Well, Foxtel has broken the bad news: they’re axing Channel [V], ending the TV favourite’s 20-year history after a slump in audience figures.

And what better way to pay tribute to a fallen icon than by revisiting one of its best-loved shows? Every week in the early 2000s Channel [V] hosted Room 208, the on-air dance party that was Boiler Room before Boiler Room existed.

From 6pm on Saturday nights, teenagers would arrive at Fox Studios in droves for their chance to cut shapes on live television. For two hours, hosts Mike Kerry and drag queen Clair De Lune would preside over the dance-off, interviewing the dancers present – who usually came bearing fake names, as though that somehow granted them anonymity on national television – and awarding the most original dancer a $1000 cash prize.

The best bit?
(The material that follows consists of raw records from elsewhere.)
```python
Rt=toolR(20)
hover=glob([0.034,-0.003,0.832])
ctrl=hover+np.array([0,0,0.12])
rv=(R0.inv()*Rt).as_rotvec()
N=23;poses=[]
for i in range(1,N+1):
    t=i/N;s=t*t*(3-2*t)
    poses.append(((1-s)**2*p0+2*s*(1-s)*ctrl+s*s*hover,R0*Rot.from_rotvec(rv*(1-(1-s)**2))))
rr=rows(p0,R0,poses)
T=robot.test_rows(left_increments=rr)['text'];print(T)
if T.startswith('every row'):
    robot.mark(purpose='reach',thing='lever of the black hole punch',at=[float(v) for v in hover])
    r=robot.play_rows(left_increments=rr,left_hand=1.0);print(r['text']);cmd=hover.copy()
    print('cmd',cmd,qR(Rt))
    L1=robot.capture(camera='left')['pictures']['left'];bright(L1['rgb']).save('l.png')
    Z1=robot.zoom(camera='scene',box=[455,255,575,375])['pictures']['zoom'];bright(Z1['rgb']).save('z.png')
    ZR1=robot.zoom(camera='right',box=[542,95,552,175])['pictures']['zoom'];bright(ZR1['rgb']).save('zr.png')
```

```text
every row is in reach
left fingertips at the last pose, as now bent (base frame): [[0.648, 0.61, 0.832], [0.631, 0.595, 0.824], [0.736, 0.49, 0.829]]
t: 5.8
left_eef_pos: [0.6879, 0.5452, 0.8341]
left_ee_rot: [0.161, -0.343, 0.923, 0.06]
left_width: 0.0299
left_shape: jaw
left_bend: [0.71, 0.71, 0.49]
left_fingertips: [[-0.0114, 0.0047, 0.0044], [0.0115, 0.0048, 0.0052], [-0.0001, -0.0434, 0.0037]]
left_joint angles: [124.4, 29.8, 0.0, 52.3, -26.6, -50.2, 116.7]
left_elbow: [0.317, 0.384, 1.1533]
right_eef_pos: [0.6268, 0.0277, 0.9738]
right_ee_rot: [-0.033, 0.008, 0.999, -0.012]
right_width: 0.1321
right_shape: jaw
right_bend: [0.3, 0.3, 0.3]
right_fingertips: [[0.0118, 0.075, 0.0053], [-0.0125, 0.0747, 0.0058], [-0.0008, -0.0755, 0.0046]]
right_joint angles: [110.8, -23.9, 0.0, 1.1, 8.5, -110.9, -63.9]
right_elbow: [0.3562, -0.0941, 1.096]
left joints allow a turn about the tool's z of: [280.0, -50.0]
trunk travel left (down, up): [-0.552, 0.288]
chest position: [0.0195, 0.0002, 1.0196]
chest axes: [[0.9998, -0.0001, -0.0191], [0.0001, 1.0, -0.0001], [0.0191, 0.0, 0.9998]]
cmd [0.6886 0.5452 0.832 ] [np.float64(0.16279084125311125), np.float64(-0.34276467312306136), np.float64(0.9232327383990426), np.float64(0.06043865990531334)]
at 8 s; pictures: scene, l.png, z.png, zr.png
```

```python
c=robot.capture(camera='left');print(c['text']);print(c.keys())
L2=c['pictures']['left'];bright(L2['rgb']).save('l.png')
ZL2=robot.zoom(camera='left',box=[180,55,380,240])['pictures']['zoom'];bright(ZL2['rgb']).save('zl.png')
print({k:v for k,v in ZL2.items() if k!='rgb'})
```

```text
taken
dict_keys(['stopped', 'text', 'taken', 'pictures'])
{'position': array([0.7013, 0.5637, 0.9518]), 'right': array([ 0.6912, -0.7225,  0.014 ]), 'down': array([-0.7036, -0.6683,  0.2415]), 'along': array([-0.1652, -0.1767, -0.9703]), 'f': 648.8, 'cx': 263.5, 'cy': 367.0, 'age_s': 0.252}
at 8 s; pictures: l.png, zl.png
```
As many as 250,000 viewers would tune in every week to watch teens bust out moves like the”shuffle pop yo-yo champion”, making Room 208 one of Channel [V]’s top-rating programs at the time.

Room 208 even became a destination for touring DJs, with the likes of Mark Dynamix stopping by to play sets.

It was also a total sweatbox – producers would cram 80 people into a tiny room, turn off the air con and blast the music. “The body odour is so bad that staff spray the audience with deodorant, much like flight attendants spray international aircraft cabins with pesticide before landing in Australia,” the Sydney Morning Herald observed in 2003. “This must be a TV first.”

Naturally, it held a special – if lovingly ridiculed – place in heart of dance fans. “We make it a bit of a tradition and get smashed watching 208 then walk to the local club,” one inthemix forum userwrote in 2002. “It would be good if I could blank out the screen, edit the show so the talking isn’t heard… and just have the music playing.”